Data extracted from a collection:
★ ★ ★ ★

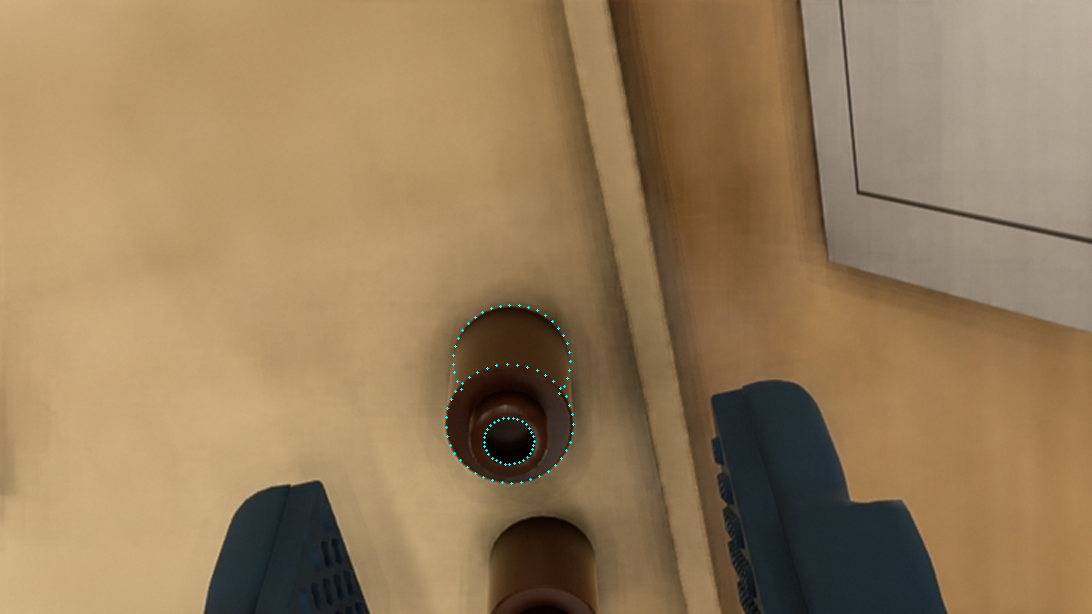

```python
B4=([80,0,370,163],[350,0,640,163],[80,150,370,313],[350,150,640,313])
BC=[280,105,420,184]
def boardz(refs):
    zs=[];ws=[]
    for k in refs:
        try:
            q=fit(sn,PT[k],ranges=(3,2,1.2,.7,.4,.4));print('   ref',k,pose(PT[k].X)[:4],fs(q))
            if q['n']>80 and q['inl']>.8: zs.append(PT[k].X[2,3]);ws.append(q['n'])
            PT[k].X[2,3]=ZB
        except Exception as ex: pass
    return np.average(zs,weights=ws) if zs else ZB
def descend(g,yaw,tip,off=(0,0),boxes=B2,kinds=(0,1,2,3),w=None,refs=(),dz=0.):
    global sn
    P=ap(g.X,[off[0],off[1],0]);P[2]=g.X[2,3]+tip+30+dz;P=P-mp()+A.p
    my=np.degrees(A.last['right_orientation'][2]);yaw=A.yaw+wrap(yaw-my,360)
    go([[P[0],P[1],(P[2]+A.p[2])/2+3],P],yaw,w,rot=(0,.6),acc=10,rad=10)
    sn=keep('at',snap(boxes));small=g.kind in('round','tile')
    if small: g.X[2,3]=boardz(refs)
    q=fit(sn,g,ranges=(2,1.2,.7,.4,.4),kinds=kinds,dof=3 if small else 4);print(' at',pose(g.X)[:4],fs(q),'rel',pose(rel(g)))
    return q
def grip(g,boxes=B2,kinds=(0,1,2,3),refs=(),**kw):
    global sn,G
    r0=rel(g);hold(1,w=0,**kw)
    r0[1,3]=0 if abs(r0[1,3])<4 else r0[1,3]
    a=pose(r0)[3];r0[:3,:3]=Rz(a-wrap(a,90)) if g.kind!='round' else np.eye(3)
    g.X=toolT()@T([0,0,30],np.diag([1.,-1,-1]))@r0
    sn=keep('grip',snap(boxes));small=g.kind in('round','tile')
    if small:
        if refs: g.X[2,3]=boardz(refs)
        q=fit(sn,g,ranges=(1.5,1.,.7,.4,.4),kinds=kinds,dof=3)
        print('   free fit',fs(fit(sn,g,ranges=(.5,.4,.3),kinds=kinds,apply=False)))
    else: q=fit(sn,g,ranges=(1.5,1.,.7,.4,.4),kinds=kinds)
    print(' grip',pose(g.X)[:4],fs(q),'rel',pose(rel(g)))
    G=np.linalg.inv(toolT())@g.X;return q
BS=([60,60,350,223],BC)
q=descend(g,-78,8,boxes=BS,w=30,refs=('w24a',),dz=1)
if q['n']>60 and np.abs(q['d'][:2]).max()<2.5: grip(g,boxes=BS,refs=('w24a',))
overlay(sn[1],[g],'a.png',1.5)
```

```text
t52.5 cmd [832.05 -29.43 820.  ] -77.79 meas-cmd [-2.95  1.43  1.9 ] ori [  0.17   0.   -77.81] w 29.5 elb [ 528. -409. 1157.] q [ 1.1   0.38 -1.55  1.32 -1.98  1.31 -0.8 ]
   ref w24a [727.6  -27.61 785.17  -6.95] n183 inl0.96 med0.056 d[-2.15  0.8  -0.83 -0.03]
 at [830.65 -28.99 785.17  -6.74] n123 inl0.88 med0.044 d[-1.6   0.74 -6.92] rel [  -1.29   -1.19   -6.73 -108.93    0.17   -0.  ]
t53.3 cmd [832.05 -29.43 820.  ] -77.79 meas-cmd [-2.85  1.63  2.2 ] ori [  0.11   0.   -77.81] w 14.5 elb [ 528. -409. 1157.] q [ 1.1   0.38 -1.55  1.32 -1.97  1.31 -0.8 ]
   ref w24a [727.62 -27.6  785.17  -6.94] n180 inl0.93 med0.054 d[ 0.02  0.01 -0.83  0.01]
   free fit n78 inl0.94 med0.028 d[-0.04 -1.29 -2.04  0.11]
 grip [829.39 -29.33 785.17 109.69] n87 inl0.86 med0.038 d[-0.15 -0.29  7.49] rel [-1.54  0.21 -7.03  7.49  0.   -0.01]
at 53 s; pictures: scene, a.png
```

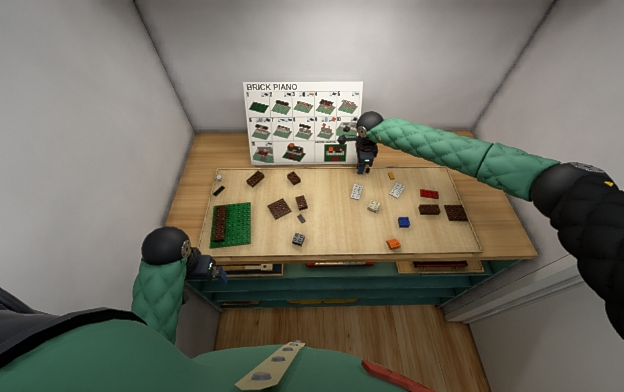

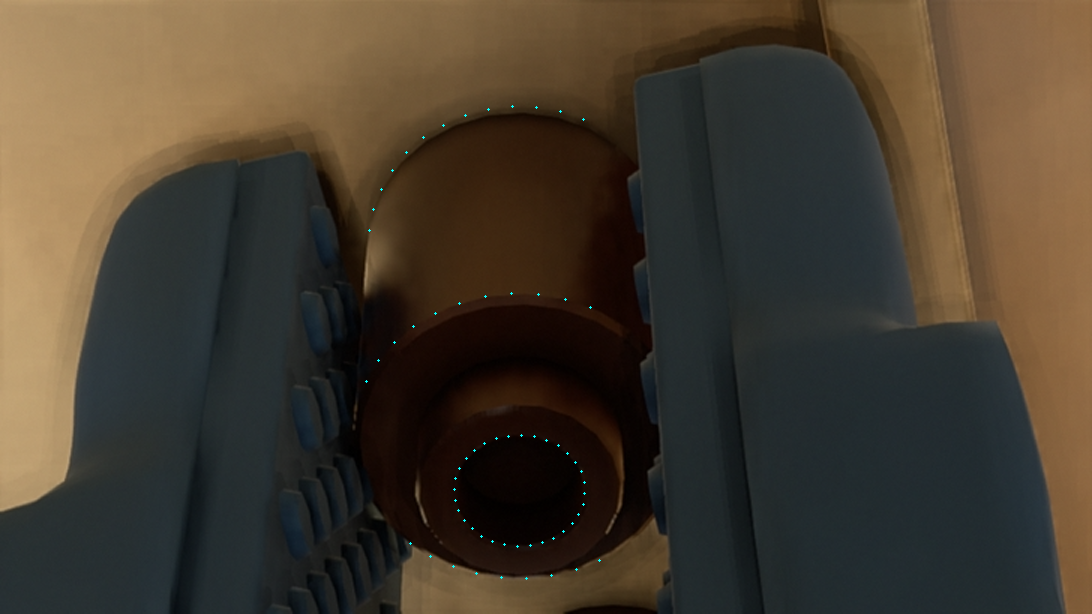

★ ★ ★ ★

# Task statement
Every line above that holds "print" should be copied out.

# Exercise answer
            q=fit(sn,PT[k],ranges=(3,2,1.2,.7,.4,.4));print('   ref',k,pose(PT[k].X)[:4],fs(q))
    q=fit(sn,g,ranges=(2,1.2,.7,.4,.4),kinds=kinds,dof=3 if small else 4);print(' at',pose(g.X)[:4],fs(q),'rel',pose(rel(g)))
        print('   free fit',fs(fit(sn,g,ranges=(.5,.4,.3),kinds=kinds,apply=False)))
    print(' grip',pose(g.X)[:4],fs(q),'rel',pose(rel(g)))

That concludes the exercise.